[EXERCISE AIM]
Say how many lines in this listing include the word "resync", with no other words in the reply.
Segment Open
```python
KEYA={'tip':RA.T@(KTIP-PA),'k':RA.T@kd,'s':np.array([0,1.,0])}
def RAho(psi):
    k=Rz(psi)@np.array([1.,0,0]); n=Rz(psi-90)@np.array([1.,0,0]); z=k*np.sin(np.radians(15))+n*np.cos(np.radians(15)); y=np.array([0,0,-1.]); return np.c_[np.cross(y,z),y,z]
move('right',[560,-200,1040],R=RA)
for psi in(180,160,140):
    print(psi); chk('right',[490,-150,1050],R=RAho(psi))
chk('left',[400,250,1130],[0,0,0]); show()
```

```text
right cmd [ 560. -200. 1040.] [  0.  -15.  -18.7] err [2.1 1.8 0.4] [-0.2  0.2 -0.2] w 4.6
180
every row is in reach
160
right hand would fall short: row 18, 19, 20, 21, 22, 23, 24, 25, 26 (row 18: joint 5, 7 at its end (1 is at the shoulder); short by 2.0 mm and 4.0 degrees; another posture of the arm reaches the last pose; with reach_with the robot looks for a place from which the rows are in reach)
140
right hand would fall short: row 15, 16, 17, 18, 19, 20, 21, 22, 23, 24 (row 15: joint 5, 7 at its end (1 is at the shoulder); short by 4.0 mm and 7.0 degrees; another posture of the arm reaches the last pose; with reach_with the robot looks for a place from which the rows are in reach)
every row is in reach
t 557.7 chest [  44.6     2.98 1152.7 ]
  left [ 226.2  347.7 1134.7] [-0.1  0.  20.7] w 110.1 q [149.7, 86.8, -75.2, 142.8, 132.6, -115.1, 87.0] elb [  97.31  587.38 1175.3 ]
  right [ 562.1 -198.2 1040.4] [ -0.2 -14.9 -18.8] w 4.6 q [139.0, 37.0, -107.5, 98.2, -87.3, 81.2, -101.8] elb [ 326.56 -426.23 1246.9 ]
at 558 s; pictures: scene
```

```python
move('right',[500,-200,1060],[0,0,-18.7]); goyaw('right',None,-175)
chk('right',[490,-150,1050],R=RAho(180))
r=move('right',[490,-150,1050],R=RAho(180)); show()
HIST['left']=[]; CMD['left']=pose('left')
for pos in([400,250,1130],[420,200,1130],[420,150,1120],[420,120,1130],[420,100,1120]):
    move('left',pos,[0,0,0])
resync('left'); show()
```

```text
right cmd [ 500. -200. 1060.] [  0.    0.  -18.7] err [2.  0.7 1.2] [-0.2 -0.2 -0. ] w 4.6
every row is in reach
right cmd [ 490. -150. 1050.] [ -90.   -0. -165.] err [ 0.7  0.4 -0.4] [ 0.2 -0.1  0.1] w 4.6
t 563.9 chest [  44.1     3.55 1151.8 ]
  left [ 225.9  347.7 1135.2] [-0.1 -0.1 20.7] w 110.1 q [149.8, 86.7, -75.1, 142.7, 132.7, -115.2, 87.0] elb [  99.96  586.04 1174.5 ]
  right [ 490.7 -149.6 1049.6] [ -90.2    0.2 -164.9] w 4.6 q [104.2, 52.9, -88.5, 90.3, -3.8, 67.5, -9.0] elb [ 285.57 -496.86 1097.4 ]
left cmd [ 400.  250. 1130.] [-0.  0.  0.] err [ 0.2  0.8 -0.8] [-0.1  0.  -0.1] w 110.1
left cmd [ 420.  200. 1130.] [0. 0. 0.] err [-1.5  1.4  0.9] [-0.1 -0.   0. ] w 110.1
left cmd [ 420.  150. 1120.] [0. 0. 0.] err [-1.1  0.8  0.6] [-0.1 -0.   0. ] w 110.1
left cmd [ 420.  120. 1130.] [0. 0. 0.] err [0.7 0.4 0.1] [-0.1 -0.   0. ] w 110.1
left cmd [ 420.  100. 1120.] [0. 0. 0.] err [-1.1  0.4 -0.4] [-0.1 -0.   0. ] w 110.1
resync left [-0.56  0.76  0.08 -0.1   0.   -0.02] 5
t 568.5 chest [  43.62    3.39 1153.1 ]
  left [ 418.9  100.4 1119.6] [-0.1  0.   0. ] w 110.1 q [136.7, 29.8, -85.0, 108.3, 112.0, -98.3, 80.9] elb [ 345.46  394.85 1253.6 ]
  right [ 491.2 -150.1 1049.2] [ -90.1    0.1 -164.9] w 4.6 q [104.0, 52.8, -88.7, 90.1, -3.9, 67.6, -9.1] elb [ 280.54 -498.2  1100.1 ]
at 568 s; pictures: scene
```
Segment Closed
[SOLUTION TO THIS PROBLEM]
2